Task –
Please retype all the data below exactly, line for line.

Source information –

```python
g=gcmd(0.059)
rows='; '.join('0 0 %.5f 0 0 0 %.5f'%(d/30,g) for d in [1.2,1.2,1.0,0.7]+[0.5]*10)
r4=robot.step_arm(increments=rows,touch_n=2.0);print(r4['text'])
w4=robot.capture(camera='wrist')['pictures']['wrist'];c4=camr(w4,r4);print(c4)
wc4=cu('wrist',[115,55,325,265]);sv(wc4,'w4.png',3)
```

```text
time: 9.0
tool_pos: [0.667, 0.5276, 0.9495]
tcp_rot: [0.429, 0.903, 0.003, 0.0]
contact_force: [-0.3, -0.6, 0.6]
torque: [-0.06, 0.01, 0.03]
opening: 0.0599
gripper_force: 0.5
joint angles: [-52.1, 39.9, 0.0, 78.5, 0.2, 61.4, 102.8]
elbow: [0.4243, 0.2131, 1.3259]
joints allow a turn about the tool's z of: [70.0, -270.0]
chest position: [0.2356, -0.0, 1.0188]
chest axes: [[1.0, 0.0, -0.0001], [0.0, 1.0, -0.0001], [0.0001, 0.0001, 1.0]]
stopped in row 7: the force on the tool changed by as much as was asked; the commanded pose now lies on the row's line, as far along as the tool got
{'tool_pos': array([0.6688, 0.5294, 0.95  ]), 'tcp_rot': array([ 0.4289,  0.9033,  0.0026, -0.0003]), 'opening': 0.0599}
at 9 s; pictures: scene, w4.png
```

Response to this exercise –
```python
g=gcmd(0.059)
rows='; '.join('0 0 %.5f 0 0 0 %.5f'%(d/30,g) for d in [1.2,1.2,1.0,0.7]+[0.5]*10)
r4=robot.step_arm(increments=rows,touch_n=2.0);print(r4['text'])
w4=robot.capture(camera='wrist')['pictures']['wrist'];c4=camr(w4,r4);print(c4)
wc4=cu('wrist',[115,55,325,265]);sv(wc4,'w4.png',3)
```

```text
time: 9.0
tool_pos: [0.667, 0.5276, 0.9495]
tcp_rot: [0.429, 0.903, 0.003, 0.0]
contact_force: [-0.3, -0.6, 0.6]
torque: [-0.06, 0.01, 0.03]
opening: 0.0599
gripper_force: 0.5
joint angles: [-52.1, 39.9, 0.0, 78.5, 0.2, 61.4, 102.8]
elbow: [0.4243, 0.2131, 1.3259]
joints allow a turn about the tool's z of: [70.0, -270.0]
chest position: [0.2356, -0.0, 1.0188]
chest axes: [[1.0, 0.0, -0.0001], [0.0, 1.0, -0.0001], [0.0001, 0.0001, 1.0]]
stopped in row 7: the force on the tool changed by as much as was asked; the commanded pose now lies on the row's line, as far along as the tool got
{'tool_pos': array([0.6688, 0.5294, 0.95  ]), 'tcp_rot': array([ 0.4289,  0.9033,  0.0026, -0.0003]), 'opening': 0.0599}
at 9 s; pictures: scene, w4.png
```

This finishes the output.